My mind has been running circles ever since I sent Gellert that letter. I hate to say it, but I'm regretting it greatly. I was thinking more so, about others' opinions rather than my own. I mean, what's the worst thing that could happen? I didn't even think about his plan! I really am a horrible boyfriend.

No one's P.O.V

Albus paced back and forth in his office, contemplating what he should do. Gellert means so much to him, but he's worried about what his friends and family would think. Anxious, Albus decides to get some sleep, and come up with what he should do in the morning.

Time skip to the morning

As Dumbledore awoke the next morning, he was determined to come to a conclusion. His biggest decision would have to be his choice between his friend's and family's opinions, Gellert's, and his own. In all honesty, other people's opinions and needs always seemed to come first to Albus. But when weighing out family and friends over Gellert, he can't seem to choose one over the other. Wrong choices have consequences. And making the right choice was always more important, even if it wasn't easy. Albus thought of his brother; Aberforth. He had always hated Gellert with a burning passion for no absolute reason. But Albus never understood what was going through his mind at that time.

Next in Albus Dumbledore's decision operation! He had to think of his choices and the pros and cons of each option. This would be the easy part. Albus retrieved a piece of parchment from his draw, an ink pot, and a quill. He had begun.

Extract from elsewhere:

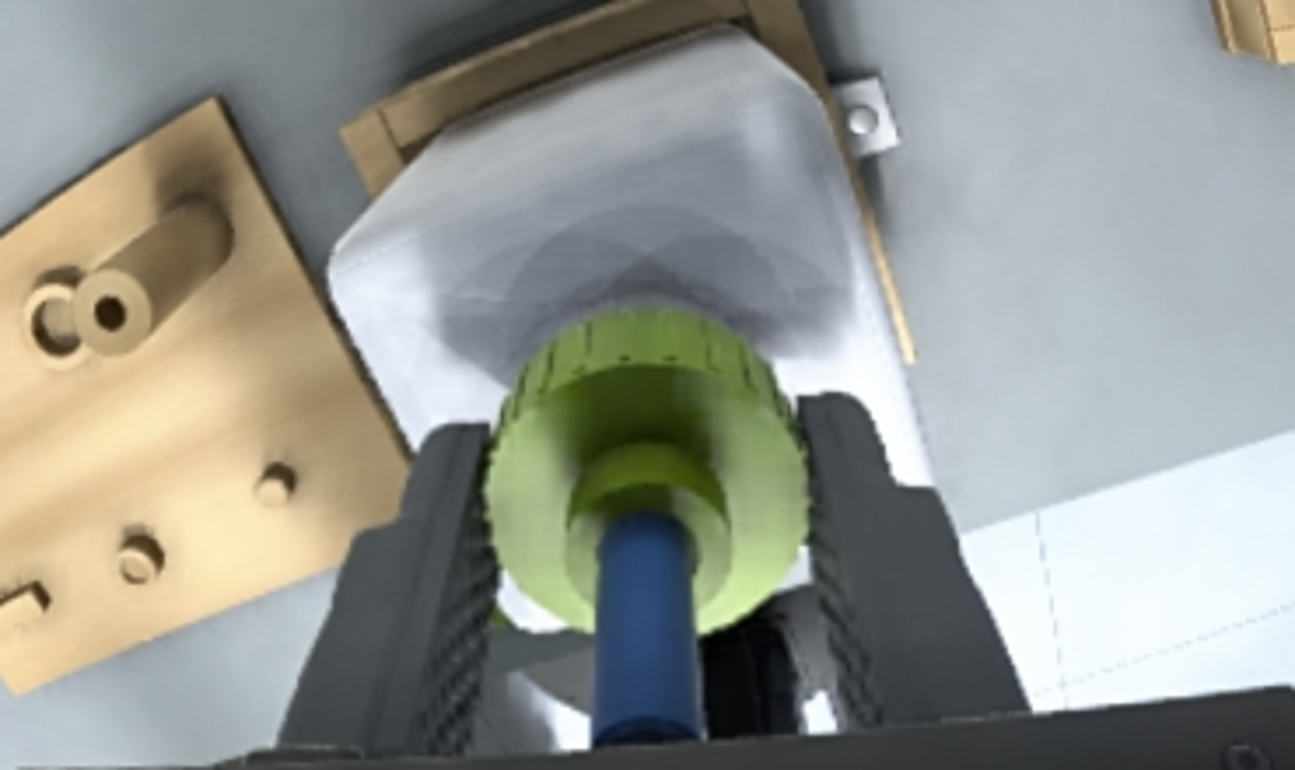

First, his options. Keep going on as if nothing had happened (that's the easy choice), address Gellert about what he's doing but don't join him (I don't know how I feel about that one), or find him and join him.... (might think about this one, not sure it's right though).

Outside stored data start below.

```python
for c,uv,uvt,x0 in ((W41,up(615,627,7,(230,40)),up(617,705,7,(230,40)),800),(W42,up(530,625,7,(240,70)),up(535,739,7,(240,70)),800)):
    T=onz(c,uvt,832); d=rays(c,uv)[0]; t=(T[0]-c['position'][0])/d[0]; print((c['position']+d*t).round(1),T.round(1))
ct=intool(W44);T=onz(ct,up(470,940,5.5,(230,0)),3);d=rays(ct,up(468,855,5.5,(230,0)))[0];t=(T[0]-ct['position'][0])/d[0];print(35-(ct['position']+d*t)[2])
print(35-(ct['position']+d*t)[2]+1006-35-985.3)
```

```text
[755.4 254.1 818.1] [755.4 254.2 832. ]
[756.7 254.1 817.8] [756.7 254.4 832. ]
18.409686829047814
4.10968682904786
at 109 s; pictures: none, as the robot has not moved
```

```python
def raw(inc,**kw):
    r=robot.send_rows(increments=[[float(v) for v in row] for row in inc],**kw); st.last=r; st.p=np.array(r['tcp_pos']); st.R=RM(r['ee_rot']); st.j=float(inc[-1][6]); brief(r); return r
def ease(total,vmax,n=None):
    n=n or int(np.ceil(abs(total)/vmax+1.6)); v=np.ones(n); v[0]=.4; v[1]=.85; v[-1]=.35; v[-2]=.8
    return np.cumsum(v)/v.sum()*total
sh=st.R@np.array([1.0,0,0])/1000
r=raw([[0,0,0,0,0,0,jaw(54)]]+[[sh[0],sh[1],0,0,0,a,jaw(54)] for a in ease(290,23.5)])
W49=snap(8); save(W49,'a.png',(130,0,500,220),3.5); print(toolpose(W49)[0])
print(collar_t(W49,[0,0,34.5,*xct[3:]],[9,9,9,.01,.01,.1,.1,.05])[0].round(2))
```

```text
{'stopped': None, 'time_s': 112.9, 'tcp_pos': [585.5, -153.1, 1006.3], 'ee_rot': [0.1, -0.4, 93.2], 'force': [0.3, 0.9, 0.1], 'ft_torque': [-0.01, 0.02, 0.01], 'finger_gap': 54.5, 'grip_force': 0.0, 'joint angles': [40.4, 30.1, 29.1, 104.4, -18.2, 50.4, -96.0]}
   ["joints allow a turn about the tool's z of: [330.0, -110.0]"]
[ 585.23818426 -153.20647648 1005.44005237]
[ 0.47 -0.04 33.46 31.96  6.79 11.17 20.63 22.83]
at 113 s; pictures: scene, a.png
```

After a long and well thought process of what Albus should do. He had finally made up his mind.

Gellert's P.O.V

I've never felt so alone. Everything seems to be in the way of me and Albus, and there's nothing I can do about it! Usually in a moment like this I would be blaming Aberforth. But this time I have no one to blame but myself. How much longer will this go on before the relationship between Albus and myself fully ceases to exist. Walking into my bathroom, I feel a heavy weight of grief upon my shoulders. Looking into the broken mirror, I look at my hair. And without thinking I grab a shard from the broken mirror and cut off a couple inches. And I've never felt so alive. I feel something move in my waistcoat pocket, and find that the blood pact is glowing. I've read little into the mechanisms of the pact but it's safe to say glowing is a good sign.